There are right ways and wrong ways to leverage the very impressive tool of linked servers in SQL, as documented by our own Randy Knight in “Using Linked Servers the Right Way.” However, I am not sure Friday knew of Mr. Knight’s blog, because they didn’t do it the right way.  When you reference data in Server B from Server A, Server A does not know the metadata of Server B. That means it does not know how much data there is coming, what indexes could help with data retrieval, or if the data could fill up the buffer cache and hurt other processing. Therefore, it had to run this data query outside normal, internal, highly optimized routines. 

do you know how to use linked servers in SQL?

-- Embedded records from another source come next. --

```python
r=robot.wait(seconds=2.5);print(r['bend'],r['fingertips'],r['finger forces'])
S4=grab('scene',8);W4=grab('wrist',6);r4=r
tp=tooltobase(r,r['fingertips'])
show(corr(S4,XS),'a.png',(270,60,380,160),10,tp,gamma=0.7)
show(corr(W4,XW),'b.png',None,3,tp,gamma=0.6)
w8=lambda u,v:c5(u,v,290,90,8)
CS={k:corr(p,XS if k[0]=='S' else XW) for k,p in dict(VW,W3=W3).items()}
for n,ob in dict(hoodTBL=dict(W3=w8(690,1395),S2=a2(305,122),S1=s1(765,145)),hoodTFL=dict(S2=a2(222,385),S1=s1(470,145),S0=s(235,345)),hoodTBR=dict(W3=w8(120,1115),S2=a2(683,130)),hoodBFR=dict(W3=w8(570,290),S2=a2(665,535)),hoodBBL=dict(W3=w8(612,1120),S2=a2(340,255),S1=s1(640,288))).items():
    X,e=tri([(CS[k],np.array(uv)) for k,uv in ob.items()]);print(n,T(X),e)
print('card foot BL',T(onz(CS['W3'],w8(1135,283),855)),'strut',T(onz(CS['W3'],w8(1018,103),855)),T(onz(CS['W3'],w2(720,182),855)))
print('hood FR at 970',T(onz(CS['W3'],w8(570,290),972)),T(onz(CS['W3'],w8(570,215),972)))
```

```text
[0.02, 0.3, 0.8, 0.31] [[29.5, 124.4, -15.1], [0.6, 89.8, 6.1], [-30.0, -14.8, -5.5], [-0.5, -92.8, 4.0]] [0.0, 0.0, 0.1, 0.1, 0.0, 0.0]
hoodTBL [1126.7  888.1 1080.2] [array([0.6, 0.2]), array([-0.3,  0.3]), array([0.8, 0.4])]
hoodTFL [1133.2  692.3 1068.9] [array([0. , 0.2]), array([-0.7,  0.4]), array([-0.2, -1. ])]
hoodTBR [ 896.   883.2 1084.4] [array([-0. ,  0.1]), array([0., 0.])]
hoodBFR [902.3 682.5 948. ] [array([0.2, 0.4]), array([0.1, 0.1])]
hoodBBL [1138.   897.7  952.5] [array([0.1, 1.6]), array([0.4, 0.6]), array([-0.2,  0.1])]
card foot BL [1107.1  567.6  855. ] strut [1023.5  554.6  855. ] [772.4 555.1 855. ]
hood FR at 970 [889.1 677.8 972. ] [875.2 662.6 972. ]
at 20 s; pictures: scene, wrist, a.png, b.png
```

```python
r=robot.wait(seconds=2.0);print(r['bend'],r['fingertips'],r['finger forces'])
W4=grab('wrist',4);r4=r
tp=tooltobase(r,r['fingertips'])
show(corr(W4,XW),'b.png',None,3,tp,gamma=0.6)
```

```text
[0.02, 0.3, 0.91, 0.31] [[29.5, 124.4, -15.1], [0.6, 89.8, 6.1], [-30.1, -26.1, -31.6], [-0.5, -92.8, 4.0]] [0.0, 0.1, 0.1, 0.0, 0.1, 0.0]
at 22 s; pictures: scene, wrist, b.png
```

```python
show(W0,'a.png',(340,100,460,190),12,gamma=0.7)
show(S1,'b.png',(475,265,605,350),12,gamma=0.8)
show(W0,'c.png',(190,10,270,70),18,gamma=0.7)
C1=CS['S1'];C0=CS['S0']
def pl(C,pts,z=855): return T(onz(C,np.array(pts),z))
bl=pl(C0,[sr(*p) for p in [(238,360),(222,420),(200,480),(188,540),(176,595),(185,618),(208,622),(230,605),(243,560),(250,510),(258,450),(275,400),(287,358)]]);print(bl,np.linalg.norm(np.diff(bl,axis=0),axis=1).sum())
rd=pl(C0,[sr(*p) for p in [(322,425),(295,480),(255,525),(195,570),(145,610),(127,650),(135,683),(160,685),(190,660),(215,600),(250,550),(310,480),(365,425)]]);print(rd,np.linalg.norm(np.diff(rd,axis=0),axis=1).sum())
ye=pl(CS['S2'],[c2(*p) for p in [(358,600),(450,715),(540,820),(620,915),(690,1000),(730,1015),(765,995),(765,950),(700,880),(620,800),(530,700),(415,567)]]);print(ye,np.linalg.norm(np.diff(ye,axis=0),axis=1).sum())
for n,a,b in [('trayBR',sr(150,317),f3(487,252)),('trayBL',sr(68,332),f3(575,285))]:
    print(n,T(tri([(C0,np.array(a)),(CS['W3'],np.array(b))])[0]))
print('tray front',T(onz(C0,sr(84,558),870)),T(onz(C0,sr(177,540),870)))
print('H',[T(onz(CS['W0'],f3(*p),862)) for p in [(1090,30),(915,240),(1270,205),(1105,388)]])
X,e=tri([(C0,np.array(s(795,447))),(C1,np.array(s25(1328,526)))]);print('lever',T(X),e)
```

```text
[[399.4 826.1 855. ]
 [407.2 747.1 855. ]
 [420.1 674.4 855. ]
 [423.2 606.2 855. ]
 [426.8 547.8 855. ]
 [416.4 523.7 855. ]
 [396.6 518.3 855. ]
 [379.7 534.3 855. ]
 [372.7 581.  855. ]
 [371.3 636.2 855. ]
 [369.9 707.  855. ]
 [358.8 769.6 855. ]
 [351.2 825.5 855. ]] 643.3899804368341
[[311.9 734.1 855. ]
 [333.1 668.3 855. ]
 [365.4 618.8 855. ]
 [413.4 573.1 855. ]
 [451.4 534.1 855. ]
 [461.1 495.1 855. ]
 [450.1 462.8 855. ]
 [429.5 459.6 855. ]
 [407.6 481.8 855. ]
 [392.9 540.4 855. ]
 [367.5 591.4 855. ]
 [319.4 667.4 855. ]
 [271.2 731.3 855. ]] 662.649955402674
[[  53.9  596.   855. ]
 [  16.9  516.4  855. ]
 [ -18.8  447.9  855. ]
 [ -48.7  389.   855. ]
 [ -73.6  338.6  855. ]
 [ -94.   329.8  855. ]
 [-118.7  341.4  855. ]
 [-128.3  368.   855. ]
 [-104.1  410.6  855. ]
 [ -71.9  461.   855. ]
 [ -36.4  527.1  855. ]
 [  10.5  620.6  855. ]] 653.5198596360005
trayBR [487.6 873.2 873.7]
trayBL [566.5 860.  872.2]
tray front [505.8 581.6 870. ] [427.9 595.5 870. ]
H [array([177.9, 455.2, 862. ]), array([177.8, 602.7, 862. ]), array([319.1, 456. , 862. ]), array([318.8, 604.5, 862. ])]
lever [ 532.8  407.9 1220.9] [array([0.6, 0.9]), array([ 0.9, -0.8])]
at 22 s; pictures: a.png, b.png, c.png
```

This single dataset that ran in the virtual memory space and then pushed into the buffer cache brought this application to its knees — with just a single user signed in! The solution was a little different than what Mr. Knight showcased but it followed the basic principles in that every time Friday needed data from the external server, they would use the linked server to call a stored procedure remotely on Server B that would return a result set. The proc inserted that result set into a temp table on Server A and then Server A processed the rest of the routine as before.

Surviving the Upside Down…and linked servers in SQL

The moral of this story? Sometimes you find yourself facing the ghost in the machine that warps you directly into the strange realm of impossibility. That’s when you take a step back and start eliminating everything you can by making small, simple processes. Do this and you, too, may survive linked servers in SQL, even when it is turned upside down.